Il silenzio (quasi) totale
Dal 2019 gli aggiornamenti si sono diradati: Team Cherry ha scelto di non “disturbare la gente tanto per” e di proteggere la scoperta dagli spoiler. Questa scelta ha cozzato con promesse esterne, come lo showcase Xbox 2022, ma gli sviluppatori non hanno rincorso chiarimenti continui. Coerente anche la decisione di non inviare codici stampa in anticipo: tutti i giocatori hanno scoperto il gioco insieme. Un approccio
“anti-industria” che ha alimentato meme e hype, ma preservato l’ignoto come parte del design.

Il perfezionismo che moltiplica il lavoro
Obiettivo dichiarato: un mondo più reattivo, nemici e boss più articolati, feedback più credibili. Questo ha significato asset disegnati a mano, animazioni extra, sistemi intrecciati e un’enorme coerenza trasversale. Ogni miglioria locale richiedeva verifiche ovunque, dilatando soprattutto la rifinitura e il bug-hunting. Negli ultimi anni il lavoro è stato invisibile dall’esterno, ma cruciale per rendere ogni dettaglio naturale al controller.
Libertà economica, zero scadenze
Con oltre 15 milioni di copie vendute, Hollow Knight ha dato al team libertà economica. Silksong è stato finanziato senza pressioni di publisher o milestone: niente organico forzato, niente pre-ordini invasivi, nessuna tabella PR rigida.
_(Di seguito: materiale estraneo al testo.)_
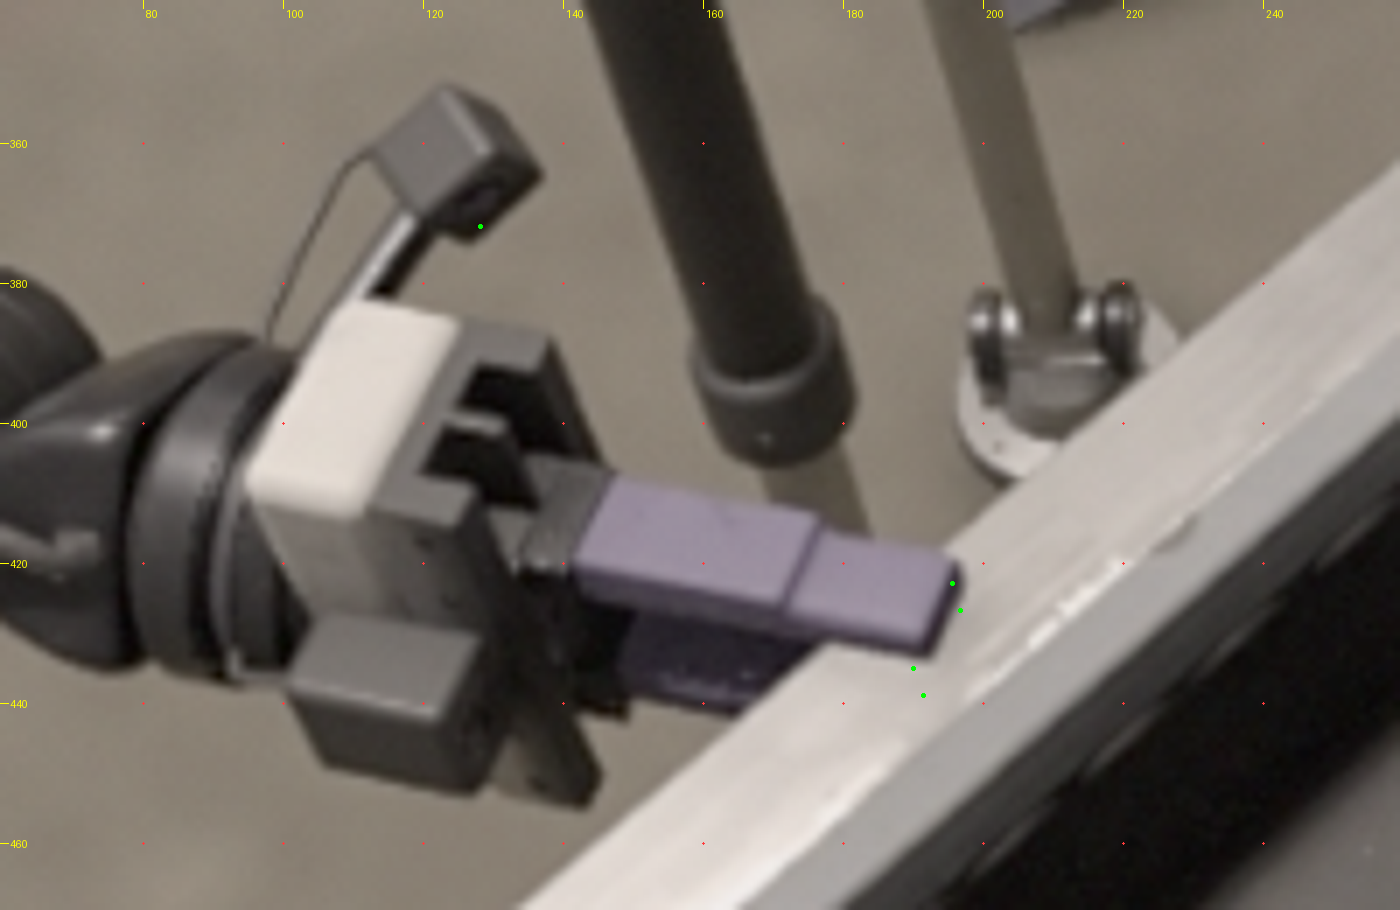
Scelte controintuitive che hanno mantenuto autonomia e serenità creativa, al costo di speculazioni e ansia della fanbase.

Tirando le fila
Alla fine, il perché dei sette anni si riduce a una parola scomoda e bellissima: scelta. Scelta di rimanere piccoli, scelta di far crescere l’idea finché serviva, scelta di proteggere il mistero, scelta di rifinire all’infinito finché sistema, estetica e mano artigiana non coincidessero.
Non è stata una gestazione facile in senso operativo, nessuna produzione lo è, ma è stata serena nel senso che conta per un progetto d’autore: set di priorità chiare, nessun compromesso per mancanza di fondi, nessuna rincorsa di promesse altrui. E nel frattempo, l’attesa ha tenuto accesa la fiamma: community iper-viva, wishlist da record, rinnovata fame per l’originale.
Il day-one, travolgente per gli store, è stato la prova empirica che quell’inerzia non si era spenta. Se cercavate un giallo, non c’è: c’è un laboratorio che ha preferito l’olio di gomito agli annunci, e un’opera che – proprio perché nata senza scorciatoie – è arrivata più tardi ma (probabilmente) più intera. In questo senso, Silksong non ha impiegato sette anni: ha usato sette anni bene.